NumPy

Numpy is a general-purpose array-processing package. It provides a high-performance multidimensional array object, and tools for working with these arrays. It is the fundamental package for scientific computing with Python. Besides its obvious scientific uses, Numpy can also be used as an efficient multi-dimensional container of generic data.
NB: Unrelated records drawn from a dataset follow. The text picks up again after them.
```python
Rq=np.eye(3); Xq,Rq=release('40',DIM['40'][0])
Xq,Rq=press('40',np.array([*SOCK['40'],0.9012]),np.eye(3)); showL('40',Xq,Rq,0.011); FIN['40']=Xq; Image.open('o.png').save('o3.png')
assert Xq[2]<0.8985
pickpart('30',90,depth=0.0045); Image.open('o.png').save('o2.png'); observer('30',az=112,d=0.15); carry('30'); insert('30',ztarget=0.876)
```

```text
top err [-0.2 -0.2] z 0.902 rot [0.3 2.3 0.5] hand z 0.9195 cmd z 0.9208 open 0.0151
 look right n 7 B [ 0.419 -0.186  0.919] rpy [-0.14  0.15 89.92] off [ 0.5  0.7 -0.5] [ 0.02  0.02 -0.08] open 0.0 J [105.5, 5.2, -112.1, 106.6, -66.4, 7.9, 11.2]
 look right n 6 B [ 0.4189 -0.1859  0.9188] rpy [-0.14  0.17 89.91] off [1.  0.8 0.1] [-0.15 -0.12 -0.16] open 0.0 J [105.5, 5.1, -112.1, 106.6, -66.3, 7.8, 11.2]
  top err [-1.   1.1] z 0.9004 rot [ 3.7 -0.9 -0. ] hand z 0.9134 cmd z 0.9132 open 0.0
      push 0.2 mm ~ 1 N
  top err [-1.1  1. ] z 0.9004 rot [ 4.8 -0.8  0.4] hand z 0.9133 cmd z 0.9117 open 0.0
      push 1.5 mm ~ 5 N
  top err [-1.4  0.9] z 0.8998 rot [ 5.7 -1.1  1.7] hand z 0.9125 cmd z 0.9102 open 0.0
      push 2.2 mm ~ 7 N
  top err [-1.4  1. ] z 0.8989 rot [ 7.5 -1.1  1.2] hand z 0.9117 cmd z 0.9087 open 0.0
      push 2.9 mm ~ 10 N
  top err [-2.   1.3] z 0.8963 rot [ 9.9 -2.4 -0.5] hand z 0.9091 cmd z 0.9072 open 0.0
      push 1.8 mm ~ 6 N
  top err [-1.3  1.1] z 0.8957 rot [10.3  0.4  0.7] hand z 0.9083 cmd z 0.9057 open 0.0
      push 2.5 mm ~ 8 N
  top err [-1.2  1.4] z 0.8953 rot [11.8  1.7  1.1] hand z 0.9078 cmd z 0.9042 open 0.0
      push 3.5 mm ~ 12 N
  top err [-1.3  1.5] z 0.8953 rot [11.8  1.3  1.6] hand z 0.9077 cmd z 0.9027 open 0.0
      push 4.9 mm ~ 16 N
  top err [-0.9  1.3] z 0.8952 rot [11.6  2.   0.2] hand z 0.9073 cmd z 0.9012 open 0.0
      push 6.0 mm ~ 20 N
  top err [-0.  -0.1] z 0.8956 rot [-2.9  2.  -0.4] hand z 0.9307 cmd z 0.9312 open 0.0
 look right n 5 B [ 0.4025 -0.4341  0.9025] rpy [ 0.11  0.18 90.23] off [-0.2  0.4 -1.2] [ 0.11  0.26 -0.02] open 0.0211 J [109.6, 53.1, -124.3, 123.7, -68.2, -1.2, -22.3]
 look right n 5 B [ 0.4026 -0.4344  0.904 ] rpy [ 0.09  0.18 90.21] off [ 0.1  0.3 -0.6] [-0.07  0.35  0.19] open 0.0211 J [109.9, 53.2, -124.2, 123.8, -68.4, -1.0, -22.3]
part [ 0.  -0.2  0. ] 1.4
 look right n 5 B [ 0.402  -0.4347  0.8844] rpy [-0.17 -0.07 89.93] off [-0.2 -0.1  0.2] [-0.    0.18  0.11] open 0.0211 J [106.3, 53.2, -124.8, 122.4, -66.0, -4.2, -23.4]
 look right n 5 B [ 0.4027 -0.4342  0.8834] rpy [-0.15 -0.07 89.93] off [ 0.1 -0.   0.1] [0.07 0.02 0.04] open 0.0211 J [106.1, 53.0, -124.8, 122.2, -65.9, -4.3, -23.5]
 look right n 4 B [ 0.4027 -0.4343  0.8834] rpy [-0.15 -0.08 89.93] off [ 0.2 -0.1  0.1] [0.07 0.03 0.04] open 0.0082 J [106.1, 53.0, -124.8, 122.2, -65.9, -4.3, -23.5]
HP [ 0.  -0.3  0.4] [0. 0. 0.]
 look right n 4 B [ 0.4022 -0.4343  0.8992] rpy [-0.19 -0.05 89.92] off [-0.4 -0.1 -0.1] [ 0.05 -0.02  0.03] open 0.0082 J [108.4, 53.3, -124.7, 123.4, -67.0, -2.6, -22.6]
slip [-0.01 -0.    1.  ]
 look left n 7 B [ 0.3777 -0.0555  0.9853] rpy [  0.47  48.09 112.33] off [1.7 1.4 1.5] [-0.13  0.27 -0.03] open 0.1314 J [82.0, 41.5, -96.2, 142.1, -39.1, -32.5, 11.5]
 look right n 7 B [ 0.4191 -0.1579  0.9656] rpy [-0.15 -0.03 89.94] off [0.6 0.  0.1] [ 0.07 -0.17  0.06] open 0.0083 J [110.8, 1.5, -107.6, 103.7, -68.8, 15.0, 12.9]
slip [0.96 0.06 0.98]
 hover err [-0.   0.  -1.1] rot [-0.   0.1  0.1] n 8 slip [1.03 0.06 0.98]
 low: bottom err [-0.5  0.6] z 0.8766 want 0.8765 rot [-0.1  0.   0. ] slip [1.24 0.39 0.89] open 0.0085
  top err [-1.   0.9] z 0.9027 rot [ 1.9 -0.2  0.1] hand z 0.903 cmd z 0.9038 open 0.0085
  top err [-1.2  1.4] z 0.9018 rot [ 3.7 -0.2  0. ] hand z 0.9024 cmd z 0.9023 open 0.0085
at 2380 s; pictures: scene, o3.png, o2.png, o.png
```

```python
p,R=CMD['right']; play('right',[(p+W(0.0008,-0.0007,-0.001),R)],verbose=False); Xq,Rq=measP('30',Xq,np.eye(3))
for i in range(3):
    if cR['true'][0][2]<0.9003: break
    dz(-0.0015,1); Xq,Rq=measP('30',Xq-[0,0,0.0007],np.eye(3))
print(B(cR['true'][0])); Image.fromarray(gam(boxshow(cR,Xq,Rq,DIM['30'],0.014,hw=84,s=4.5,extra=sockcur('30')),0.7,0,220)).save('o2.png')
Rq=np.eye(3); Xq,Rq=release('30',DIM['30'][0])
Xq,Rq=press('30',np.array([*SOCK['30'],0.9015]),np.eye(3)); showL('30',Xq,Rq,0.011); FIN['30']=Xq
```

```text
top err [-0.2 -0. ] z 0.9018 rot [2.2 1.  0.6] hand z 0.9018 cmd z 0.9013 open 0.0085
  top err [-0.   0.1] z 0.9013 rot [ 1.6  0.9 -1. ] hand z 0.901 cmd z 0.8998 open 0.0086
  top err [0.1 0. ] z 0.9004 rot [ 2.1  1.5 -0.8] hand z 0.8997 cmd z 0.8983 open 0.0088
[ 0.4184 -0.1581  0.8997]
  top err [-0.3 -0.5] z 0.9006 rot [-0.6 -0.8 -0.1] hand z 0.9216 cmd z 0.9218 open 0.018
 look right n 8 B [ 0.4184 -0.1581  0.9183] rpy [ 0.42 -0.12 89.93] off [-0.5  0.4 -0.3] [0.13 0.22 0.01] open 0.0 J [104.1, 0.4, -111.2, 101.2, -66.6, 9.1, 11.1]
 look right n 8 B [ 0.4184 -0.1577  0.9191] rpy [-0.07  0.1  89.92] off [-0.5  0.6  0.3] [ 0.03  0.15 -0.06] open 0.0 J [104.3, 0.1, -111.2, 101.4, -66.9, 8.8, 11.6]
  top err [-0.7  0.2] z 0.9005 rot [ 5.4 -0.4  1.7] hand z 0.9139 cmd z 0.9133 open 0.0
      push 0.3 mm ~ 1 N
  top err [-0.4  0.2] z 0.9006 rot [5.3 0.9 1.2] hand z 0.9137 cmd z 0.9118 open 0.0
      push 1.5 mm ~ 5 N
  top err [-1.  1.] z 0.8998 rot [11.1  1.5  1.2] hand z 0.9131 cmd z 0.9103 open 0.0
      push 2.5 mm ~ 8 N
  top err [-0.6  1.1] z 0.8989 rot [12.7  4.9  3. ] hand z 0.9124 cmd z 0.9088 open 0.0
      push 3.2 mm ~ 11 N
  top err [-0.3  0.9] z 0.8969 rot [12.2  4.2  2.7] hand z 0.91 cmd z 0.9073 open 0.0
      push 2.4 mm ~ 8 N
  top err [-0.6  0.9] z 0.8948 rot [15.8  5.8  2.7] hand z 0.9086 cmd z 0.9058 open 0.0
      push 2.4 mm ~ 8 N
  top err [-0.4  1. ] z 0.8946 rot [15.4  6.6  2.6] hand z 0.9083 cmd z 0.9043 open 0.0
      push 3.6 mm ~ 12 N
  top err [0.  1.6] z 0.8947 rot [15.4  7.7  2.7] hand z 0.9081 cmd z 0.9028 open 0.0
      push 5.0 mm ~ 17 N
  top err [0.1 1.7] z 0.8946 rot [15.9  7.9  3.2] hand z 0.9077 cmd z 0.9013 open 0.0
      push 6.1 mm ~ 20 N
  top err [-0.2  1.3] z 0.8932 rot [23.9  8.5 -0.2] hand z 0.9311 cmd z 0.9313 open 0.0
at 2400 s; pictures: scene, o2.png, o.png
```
Arrays in Numpy: NumPy’s main object is the homogeneous multidimensional array.

  • It is a table of elements (usually numbers), all of the same type, indexed by a tuple of positive integers.

  • In NumPy dimensions are called axes. The number of axes is rank.

  • NumPy’s array class is called ndarray. It is also known by the alias array.

[[ 1, 2, 3],

[ 4, 2, 5]]

Here, rank = 2 (as it is 2-dimensional or it has 2 axes) first dimension(axis) length = 2, second dimension has length = 3 overall shape can be expressed as: (2, 3)

Example 1:

# Python program to demonstrate  
# basic array characteristics 
import numpy as np 
  
# Creating array object 
arr = np.array( [[ 1, 2, 3], 
                 [ 4, 2, 5]] ) 
  
# Printing type of arr object 
print("Array is of type: ", type(arr)) 
  
# Printing array dimensions (axes) 
print("No. of dimensions: ", arr.ndim) 
  
# Printing shape of array 
print("Shape of array: ", arr.shape) 
  
# Printing size (total number of elements) of array 
print("Size of array: ", arr.size) 
  
# Printing type of elements in array 
print("Array stores elements of type: ", arr.dtype) 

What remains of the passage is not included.